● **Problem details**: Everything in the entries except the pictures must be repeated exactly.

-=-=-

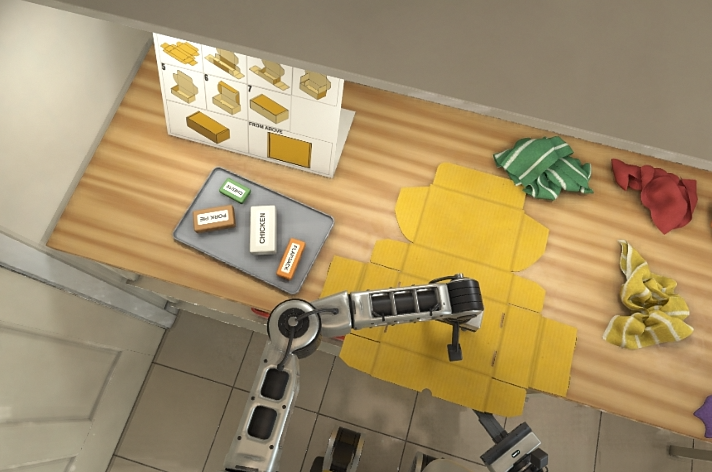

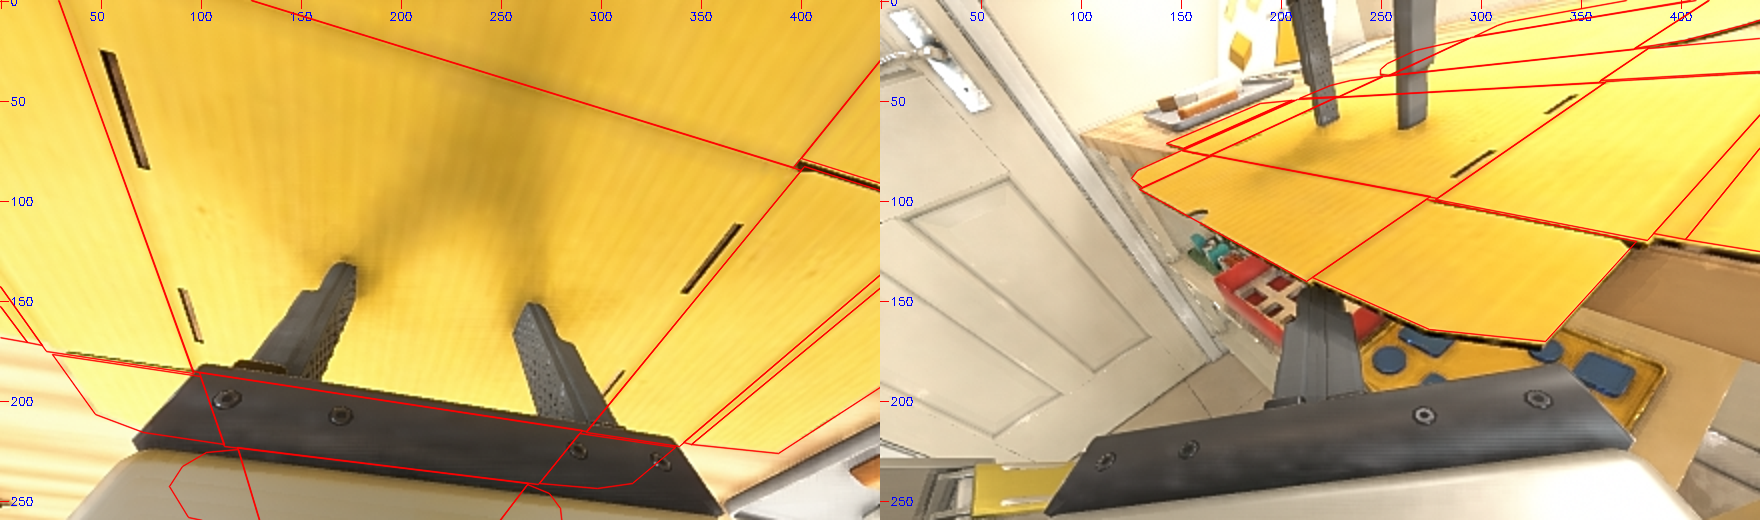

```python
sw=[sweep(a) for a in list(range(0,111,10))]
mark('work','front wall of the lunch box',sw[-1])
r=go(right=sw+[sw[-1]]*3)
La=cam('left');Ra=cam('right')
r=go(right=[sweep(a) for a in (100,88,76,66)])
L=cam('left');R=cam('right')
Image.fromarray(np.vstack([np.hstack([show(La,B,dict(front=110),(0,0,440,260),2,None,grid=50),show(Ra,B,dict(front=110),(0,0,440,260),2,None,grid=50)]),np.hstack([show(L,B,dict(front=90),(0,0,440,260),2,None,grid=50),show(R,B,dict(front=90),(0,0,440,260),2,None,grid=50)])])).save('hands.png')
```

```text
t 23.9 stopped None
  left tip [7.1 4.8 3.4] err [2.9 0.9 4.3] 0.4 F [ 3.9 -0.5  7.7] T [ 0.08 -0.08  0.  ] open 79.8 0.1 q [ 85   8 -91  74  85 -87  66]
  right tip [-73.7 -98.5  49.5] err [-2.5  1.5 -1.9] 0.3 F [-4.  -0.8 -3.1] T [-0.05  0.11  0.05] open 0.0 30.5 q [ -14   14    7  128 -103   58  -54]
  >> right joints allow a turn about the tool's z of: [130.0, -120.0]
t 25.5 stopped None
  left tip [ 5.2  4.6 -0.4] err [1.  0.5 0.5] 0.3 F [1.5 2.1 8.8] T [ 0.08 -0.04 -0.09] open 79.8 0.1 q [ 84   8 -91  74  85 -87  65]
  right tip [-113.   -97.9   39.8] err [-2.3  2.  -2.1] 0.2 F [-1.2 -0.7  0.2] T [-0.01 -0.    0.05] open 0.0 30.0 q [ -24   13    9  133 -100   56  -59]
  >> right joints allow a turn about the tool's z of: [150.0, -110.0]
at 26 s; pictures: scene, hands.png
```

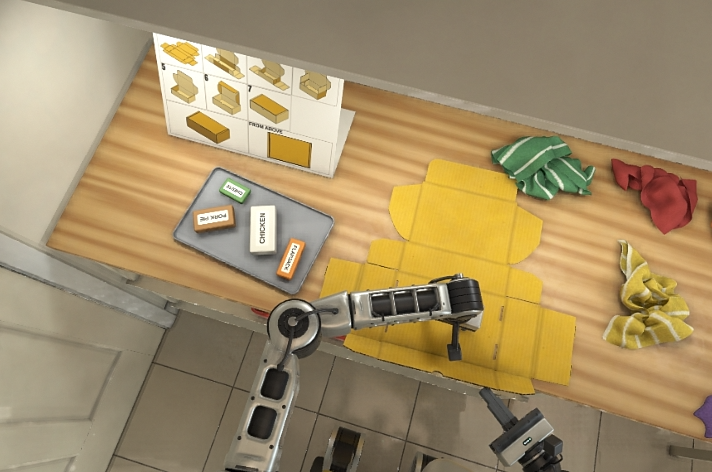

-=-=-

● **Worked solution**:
```python
sw=[sweep(a) for a in list(range(0,111,10))]
mark('work','front wall of the lunch box',sw[-1])
r=go(right=sw+[sw[-1]]*3)
La=cam('left');Ra=cam('right')
r=go(right=[sweep(a) for a in (100,88,76,66)])
L=cam('left');R=cam('right')
Image.fromarray(np.vstack([np.hstack([show(La,B,dict(front=110),(0,0,440,260),2,None,grid=50),show(Ra,B,dict(front=110),(0,0,440,260),2,None,grid=50)]),np.hstack([show(L,B,dict(front=90),(0,0,440,260),2,None,grid=50),show(R,B,dict(front=90),(0,0,440,260),2,None,grid=50)])])).save('hands.png')
```

```text
t 23.9 stopped None
  left tip [7.1 4.8 3.4] err [2.9 0.9 4.3] 0.4 F [ 3.9 -0.5  7.7] T [ 0.08 -0.08  0.  ] open 79.8 0.1 q [ 85   8 -91  74  85 -87  66]
  right tip [-73.7 -98.5  49.5] err [-2.5  1.5 -1.9] 0.3 F [-4.  -0.8 -3.1] T [-0.05  0.11  0.05] open 0.0 30.5 q [ -14   14    7  128 -103   58  -54]
  >> right joints allow a turn about the tool's z of: [130.0, -120.0]
t 25.5 stopped None
  left tip [ 5.2  4.6 -0.4] err [1.  0.5 0.5] 0.3 F [1.5 2.1 8.8] T [ 0.08 -0.04 -0.09] open 79.8 0.1 q [ 84   8 -91  74  85 -87  65]
  right tip [-113.   -97.9   39.8] err [-2.3  2.  -2.1] 0.2 F [-1.2 -0.7  0.2] T [-0.01 -0.    0.05] open 0.0 30.0 q [ -24   13    9  133 -100   56  -59]
  >> right joints allow a turn about the tool's z of: [150.0, -110.0]
at 26 s; pictures: scene, hands.png
```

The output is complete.